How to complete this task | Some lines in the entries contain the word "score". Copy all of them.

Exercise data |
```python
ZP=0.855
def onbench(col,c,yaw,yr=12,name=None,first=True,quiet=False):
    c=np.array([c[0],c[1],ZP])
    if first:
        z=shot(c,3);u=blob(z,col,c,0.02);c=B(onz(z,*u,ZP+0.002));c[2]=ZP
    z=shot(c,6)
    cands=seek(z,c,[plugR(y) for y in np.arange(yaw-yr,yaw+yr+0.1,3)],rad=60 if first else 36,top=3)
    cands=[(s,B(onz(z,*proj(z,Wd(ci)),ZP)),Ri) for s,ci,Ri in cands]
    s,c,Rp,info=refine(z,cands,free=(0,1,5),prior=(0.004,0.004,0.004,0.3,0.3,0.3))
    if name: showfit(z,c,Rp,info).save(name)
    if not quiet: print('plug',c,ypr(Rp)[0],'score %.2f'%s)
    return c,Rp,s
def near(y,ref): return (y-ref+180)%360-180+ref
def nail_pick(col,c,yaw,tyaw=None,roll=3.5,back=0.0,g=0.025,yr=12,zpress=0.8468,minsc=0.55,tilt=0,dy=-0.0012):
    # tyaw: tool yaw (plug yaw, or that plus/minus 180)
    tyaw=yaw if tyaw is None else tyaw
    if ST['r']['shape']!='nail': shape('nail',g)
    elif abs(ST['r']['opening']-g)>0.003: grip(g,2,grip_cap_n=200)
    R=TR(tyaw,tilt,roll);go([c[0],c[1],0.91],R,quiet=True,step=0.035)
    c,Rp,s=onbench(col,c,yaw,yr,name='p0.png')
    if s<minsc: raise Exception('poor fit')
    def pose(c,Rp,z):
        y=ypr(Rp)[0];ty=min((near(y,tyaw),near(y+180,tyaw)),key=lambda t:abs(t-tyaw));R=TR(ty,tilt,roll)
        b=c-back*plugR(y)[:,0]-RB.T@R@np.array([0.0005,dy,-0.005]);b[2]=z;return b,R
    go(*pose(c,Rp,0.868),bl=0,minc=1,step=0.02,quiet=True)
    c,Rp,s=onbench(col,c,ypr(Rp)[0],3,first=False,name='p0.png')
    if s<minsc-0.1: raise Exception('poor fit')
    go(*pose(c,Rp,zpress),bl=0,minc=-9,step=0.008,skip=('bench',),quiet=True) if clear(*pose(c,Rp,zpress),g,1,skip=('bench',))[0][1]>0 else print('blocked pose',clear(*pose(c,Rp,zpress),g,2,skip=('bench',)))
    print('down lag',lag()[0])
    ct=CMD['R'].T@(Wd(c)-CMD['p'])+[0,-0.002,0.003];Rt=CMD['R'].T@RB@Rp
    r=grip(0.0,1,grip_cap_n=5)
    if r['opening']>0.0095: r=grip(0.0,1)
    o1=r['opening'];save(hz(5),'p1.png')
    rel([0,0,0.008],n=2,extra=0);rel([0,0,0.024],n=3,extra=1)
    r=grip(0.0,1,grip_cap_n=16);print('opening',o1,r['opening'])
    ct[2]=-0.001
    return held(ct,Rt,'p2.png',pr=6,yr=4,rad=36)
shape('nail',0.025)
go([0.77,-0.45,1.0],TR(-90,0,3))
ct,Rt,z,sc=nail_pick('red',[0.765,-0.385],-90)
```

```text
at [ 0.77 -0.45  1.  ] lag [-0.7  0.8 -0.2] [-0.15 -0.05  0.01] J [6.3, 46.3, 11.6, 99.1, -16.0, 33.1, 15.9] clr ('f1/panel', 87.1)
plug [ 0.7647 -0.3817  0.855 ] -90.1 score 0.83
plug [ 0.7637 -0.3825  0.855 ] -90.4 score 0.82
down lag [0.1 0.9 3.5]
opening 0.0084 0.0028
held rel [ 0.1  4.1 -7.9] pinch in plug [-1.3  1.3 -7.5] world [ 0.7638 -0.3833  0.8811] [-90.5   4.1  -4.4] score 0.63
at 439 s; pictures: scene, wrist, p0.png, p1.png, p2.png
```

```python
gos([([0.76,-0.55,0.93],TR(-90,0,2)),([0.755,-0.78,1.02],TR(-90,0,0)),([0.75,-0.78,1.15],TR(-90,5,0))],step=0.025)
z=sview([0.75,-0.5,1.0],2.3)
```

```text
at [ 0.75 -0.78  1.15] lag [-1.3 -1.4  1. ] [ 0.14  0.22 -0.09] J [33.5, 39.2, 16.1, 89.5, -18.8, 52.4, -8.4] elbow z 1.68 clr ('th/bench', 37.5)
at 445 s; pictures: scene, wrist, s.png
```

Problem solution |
    if not quiet: print('plug',c,ypr(Rp)[0],'score %.2f'%s)
plug [ 0.7647 -0.3817  0.855 ] -90.1 score 0.83
plug [ 0.7637 -0.3825  0.855 ] -90.4 score 0.82
held rel [ 0.1  4.1 -7.9] pinch in plug [-1.3  1.3 -7.5] world [ 0.7638 -0.3833  0.8811] [-90.5   4.1  -4.4] score 0.63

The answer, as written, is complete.